Não é baixo o custo de imagem para a direita, em especial a direita liberal, ter em Olavo um representante tão poderoso. O filósofo já deu várias demonstrações de sua visão antiliberal, e vem insuflando uma base jacobina intransigente, autoritária e fanática. A presença de Steve Bannon, o guru do “guru”, no evento expõe o risco em jogo: nem Trump quis manter seu estrategista por perto no poder.
Guedes pode estar de olho no curto prazo, tentando atrair Olavo e olavetes para um esforço maior pela reforma previdenciária. Mas receio que o tiro saia pela culatra. Primeiro, porque essa turma nem liga tanto para a reforma em si e a parte econômica, já que sua missão é “salvar a civilização ocidental dos comunistas”, todos aqueles que não são reacionários. Segundo, porque essa declaração infla mais ainda o ego do filósofo vaidoso, e ajuda a manchar a reputação da direita e dos liberais.
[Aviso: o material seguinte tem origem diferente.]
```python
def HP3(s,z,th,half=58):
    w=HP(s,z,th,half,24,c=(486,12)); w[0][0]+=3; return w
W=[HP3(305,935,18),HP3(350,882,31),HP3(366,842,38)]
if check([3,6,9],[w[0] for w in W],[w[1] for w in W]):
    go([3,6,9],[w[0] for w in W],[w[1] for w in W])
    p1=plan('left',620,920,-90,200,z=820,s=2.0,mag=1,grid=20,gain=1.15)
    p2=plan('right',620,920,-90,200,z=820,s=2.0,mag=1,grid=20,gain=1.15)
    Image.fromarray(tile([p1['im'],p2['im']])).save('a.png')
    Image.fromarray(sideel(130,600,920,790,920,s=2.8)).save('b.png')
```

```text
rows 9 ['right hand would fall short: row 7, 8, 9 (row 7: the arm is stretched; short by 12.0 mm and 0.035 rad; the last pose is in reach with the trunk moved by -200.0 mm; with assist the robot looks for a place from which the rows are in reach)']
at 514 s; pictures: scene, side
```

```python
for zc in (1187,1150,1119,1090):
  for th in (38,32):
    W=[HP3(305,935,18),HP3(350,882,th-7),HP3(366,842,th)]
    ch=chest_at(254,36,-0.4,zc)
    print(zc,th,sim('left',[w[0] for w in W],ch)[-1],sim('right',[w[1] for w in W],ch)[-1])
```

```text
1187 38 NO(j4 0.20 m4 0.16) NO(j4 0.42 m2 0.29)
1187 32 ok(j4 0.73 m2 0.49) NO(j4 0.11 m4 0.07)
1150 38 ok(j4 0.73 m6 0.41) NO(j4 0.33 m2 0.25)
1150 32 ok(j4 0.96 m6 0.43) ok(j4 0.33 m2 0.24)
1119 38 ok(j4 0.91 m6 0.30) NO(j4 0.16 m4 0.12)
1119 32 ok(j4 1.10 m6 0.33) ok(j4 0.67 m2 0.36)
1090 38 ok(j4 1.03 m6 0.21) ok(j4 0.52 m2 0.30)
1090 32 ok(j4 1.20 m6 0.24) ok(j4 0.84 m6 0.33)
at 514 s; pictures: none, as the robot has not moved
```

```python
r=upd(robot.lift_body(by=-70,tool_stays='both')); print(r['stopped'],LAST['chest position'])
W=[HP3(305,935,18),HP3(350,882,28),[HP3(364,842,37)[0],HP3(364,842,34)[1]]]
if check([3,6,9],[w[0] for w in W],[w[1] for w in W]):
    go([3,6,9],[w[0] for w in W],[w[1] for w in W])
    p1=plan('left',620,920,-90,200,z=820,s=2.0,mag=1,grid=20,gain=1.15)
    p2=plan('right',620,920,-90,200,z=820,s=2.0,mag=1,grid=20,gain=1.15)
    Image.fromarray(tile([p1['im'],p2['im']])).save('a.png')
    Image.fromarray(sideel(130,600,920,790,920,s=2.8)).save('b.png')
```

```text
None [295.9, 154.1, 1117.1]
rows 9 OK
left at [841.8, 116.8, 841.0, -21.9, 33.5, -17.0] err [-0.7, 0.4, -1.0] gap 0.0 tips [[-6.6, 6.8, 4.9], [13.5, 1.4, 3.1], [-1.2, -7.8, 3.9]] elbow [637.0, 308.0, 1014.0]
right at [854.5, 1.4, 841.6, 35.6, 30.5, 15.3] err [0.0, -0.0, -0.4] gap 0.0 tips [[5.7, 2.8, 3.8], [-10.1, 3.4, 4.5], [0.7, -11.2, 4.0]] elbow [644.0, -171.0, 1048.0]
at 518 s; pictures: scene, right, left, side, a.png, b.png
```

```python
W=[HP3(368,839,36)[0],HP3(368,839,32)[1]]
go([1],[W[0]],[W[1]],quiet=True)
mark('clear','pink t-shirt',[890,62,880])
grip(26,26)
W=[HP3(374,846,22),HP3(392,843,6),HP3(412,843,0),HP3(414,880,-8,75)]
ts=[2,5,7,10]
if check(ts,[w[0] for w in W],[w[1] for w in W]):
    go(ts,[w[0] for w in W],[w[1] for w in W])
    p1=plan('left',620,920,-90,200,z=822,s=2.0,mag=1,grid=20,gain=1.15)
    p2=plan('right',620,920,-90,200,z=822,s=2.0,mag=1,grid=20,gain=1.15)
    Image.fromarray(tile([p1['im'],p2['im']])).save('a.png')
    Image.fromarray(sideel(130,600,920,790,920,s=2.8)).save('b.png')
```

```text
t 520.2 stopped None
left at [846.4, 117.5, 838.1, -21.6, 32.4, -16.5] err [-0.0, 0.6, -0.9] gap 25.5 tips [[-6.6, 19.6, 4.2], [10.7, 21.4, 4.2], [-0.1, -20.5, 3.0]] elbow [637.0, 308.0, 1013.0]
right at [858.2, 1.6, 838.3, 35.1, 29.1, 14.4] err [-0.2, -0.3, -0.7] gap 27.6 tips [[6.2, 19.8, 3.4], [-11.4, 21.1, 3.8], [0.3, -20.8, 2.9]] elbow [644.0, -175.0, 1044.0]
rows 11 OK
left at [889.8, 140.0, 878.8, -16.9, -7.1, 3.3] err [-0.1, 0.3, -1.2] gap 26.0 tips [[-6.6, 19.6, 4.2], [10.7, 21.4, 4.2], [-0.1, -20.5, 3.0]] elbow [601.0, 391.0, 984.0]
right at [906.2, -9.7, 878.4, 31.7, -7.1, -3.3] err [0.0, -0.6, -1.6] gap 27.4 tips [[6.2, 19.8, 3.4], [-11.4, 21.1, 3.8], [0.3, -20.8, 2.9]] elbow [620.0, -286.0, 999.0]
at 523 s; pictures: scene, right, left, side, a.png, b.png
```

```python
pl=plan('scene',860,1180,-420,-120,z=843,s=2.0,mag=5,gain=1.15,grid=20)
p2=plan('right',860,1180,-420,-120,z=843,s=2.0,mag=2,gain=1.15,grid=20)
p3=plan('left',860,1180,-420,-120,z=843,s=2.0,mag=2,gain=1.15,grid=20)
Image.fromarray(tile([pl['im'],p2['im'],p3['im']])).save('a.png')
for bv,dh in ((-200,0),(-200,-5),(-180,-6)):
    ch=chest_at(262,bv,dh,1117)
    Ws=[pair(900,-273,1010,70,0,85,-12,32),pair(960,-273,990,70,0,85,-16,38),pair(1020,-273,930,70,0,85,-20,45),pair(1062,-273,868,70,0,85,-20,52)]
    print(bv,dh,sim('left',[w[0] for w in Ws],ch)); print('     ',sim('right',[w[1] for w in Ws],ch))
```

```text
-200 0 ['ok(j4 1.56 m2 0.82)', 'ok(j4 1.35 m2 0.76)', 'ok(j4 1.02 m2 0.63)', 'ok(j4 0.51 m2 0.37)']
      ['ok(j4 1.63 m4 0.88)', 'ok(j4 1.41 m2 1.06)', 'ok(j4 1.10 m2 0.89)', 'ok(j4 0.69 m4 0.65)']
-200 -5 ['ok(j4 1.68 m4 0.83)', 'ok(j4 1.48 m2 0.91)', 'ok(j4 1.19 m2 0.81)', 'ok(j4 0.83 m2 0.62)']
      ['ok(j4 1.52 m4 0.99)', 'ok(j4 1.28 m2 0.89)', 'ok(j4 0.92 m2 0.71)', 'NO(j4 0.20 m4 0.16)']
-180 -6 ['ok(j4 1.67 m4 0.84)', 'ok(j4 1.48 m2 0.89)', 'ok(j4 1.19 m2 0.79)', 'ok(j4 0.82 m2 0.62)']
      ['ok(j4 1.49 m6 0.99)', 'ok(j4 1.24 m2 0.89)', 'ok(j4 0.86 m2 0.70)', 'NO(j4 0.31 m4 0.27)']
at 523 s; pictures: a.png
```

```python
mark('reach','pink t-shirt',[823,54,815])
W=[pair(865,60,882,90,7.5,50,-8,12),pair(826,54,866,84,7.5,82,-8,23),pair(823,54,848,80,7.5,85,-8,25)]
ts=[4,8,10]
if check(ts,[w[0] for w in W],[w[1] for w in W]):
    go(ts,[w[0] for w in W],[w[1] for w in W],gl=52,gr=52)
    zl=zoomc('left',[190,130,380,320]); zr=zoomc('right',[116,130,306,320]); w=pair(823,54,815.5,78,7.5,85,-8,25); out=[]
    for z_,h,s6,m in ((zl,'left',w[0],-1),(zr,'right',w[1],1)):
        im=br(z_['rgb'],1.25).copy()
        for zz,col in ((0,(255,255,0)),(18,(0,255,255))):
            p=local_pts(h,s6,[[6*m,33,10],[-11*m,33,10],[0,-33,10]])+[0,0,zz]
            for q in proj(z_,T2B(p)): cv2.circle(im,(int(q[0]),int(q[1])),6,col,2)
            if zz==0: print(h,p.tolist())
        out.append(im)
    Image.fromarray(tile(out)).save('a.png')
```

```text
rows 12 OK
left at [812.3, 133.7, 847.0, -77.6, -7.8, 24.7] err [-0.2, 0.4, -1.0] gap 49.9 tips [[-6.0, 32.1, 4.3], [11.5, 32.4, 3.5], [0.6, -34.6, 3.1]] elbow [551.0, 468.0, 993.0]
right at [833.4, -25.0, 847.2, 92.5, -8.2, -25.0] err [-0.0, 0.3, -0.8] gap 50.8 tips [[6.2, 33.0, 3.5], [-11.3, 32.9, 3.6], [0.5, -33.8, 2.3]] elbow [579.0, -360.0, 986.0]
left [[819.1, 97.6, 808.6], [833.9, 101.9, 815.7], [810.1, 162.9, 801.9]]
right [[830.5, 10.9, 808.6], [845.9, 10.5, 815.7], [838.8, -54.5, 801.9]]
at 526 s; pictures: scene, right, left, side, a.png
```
Olavo acha que os liberais são um bando de covardes e idiotas prontos para serem abusados pelos comunistas. O Brasil não precisa de uma revolução, e sim de reformas liberais. E muito menos de uma revolução liderada por um jacobino com perfil controlador e autoritário, que enxerga inimigos mortais por todo canto e lança mão de uma retórica tribal incompatível com a política democrática, aquela necessária para se aprovar as tais reformas liberais.
Foi, portanto, um erro de Paulo Guedes em minha opinião. Não vai ajudar nada na reforma. E vai custar caro à imagem dos liberais.
PS: Após a publicação do texto, o ministro Paulo Guedes esclareceu ao blog de José Fucs o que quis dizer, colocando sua fala dentro de um contexto mais abrangente:
O trecho que vazou para a imprensa dos comentários feitos pelo ministro da Economia, Paulo Guedes, a respeito do escritor e pensador Olavo de Carvalho, reflete apenas em parte o que foi dito por ele no jantar oferecido ao presidente Jair Bolsonaro neste domingo, 17, em Washington, na casa do embaixador Sérgio Amaral.
“Perguntei porque o apoiador de primeira hora do Bolsonaro atirava no governo que ajudou a formar”, afirmou Guedes ao blog, via WhatsApp. “Eu disse que ele é o líder da revolução conservadora e liberais não são revolucionários. São evolucionistas.” E acrescentou: “Lembre-se de que há uma aliança de centro(liberal democratas) direita (conservadores)”.